Et sur le premier moyen, pris en sa troisième branche
Enoncé du moyen
8. L'ayant droit fait le même grief à l'arrêt, alors « que la décision de refus de prise en charge d'une maladie au titre de la législation professionnelle revêt à l'égard de l'employeur auquel elle a été notifiée un caractère définitif ; qu'en déclarant recevable la tierce opposition formée par l'employeur à l'encontre de la décision statuant sur le recours de la veuve de la victime contre la décision de refus de prise en charge de la maladie de la victime, quand l'employeur produisait aux débats la lettre de notification de la décision initiale de refus de prise en charge de la maladie de sorte que cette décision ayant un caractère définitif à son égard, il était sans intérêt, dans ses rapports avec la caisse, à former tierce opposition à l'encontre de l'arrêt rendu sur recours de l'assuré contre la décision de refus de prise en charge, la cour d'appel a violé l'article 583 du code de procédure civile, ensemble les articles L. 461-1 et R. 441-14 du code de la sécurité sociale. »
Réponse de la Cour
Vu les articles 583 du code de procédure civile et R. 441-14, alinéa 4, du code de la sécurité sociale, ce dernier dans sa rédaction issue du décret n° 2009-938 du 29 juillet 2009, applicable au litige :
9. En application du premier de ces textes, est recevable à former tierce opposition toute personne qui y a intérêt, à la condition qu'elle n'ait été ni partie ni représentée au jugement qu'elle attaque.

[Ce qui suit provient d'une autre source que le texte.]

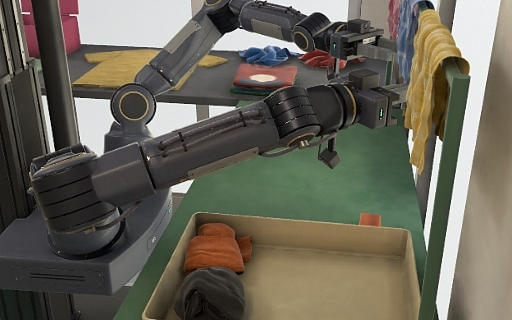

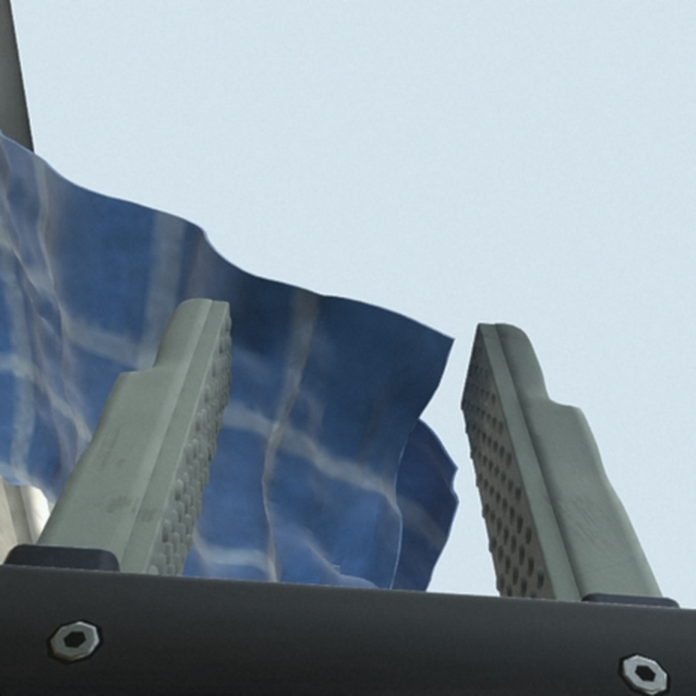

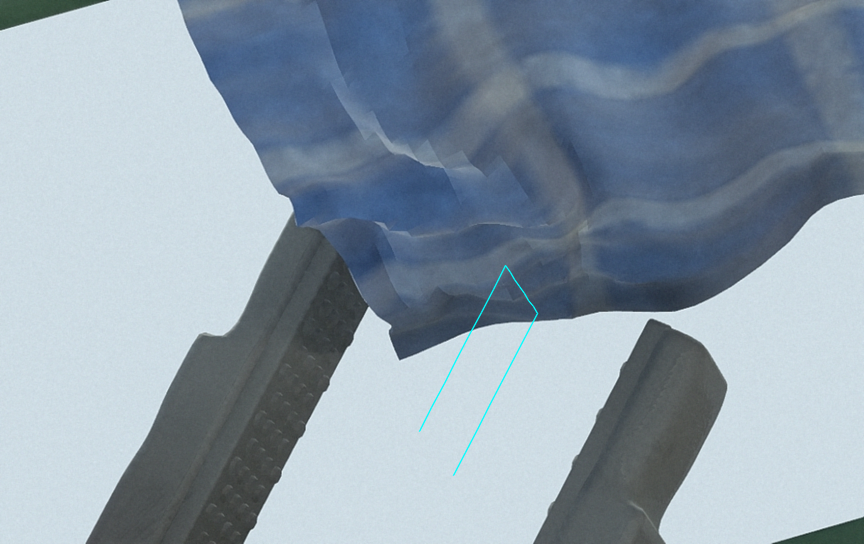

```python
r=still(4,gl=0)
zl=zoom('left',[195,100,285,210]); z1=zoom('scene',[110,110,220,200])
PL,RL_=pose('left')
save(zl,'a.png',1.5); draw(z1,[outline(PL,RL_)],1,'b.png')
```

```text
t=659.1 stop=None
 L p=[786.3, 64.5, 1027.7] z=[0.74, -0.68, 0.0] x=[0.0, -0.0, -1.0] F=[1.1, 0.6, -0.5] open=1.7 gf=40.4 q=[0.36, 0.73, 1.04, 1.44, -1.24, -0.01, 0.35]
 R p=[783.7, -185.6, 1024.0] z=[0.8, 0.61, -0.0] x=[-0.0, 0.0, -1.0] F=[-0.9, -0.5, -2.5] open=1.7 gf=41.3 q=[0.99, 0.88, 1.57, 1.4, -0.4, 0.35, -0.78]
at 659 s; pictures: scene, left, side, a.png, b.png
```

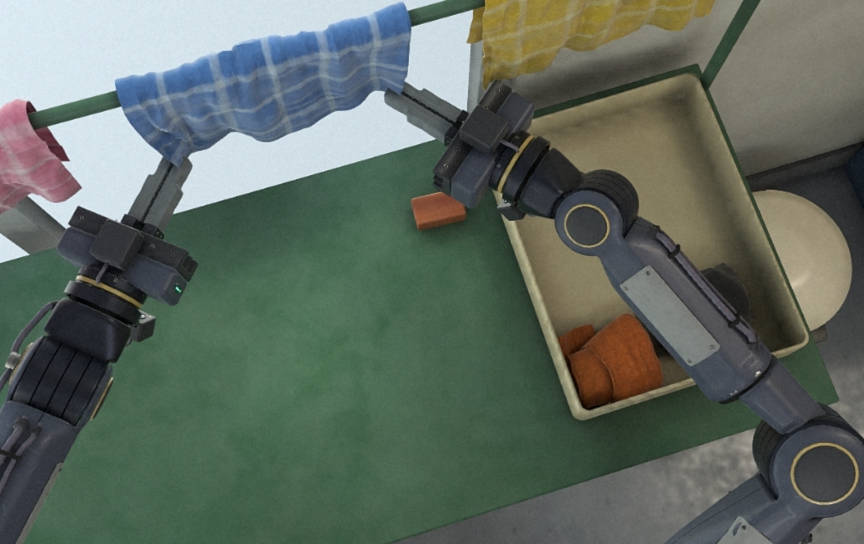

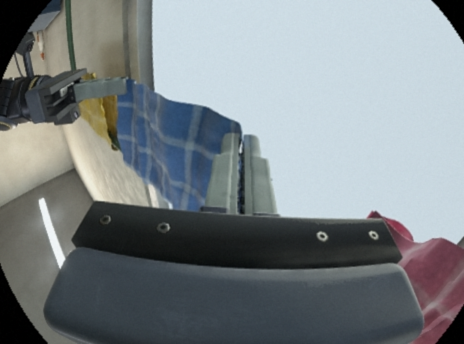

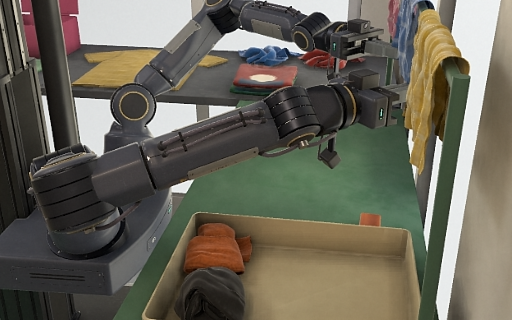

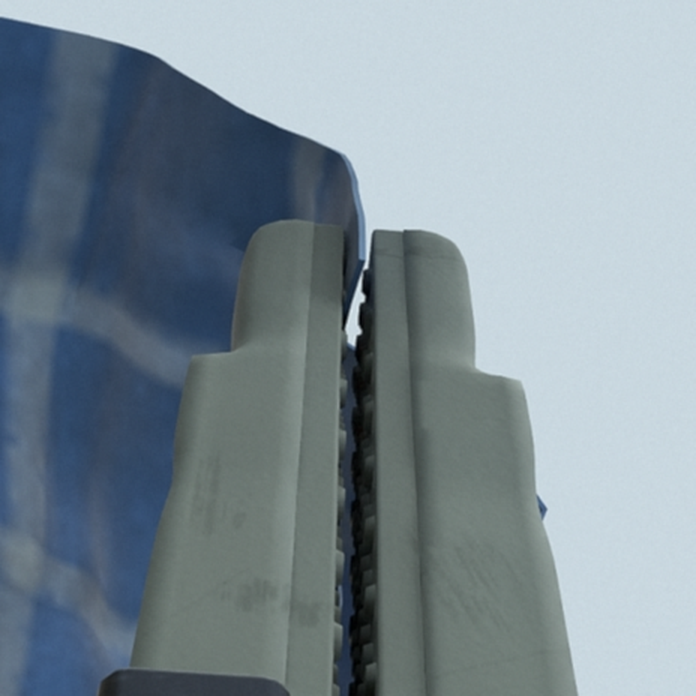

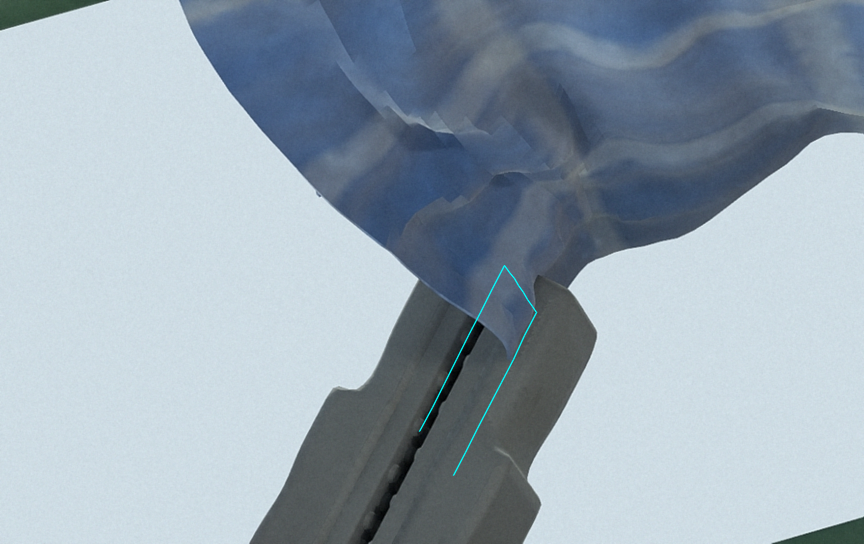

10. Il résulte du second que la décision de la caisse primaire d'assurance maladie sur le caractère professionnel d'un accident, d'une maladie professionnelle ou d'une rechute revêt, dès sa notification à la personne à laquelle elle ne fait pas grief, un caractère définitif à son égard.
11. Pour déclarer la tierce opposition recevable, l'arrêt retient que la décision frappée du recours porte sur les conditions de travail et les risques professionnels au sein de l'entreprise, si bien que l'employeur a un intérêt légitime, à pouvoir faire établir que la décision n'a pas été prise conformément aux dispositions du code de la sécurité sociale.
12. En se déterminant ainsi, par des motifs impropres à établir que l'employeur, à l'égard duquel la décision de refus de prise en charge était, dans ses rapports avec la caisse, définitive, avait un intérêt personnel et actuel à former une tierce opposition à l'arrêt du 2 décembre 2021 reconnaissant, dans les rapports entre la caisse et la victime, le caractère professionnel de la maladie, la cour d'appel a privé sa décision de base légale.
PAR CES MOTIFS, et sans qu'il y ait lieu de statuer sur les autres griefs du pourvoi, la Cour :
CASSE ET ANNULE, en toutes ses dispositions, l'arrêt rendu le 20 octobre 2022, entre les parties, par la cour d'appel de Pau ;
Remet l'affaire et les parties dans l'état où elles se trouvaient avant cet arrêt et les renvoie devant la cour d'appel de Bordeaux.
Condamne la société [4] aux dépens ;
En application de l'article 700 du code de procédure civile, rejette les demandes formées par la société [4] et par la caisse primaire d'assurance maladie des Landes et condamne la société [4] à payer à Mme [C] la somme de 3 000 euros ;
Dit que sur les diligences du procureur général près la Cour de cassation, le présent arrêt sera transmis pour être transcrit en marge ou à la suite de l'arrêt cassé ;
Ainsi fait et jugé par la Cour de cassation, deuxième chambre civile, prononcé par le président en son audience publique du vingt mars deux mille vingt-cinq, et signé par lui et Mme Renault-Malignac, conseiller doyen, en remplacement du conseiller rapporteur empêché, conformément aux dispositions des articles 452 et 456 du code de procédure civile.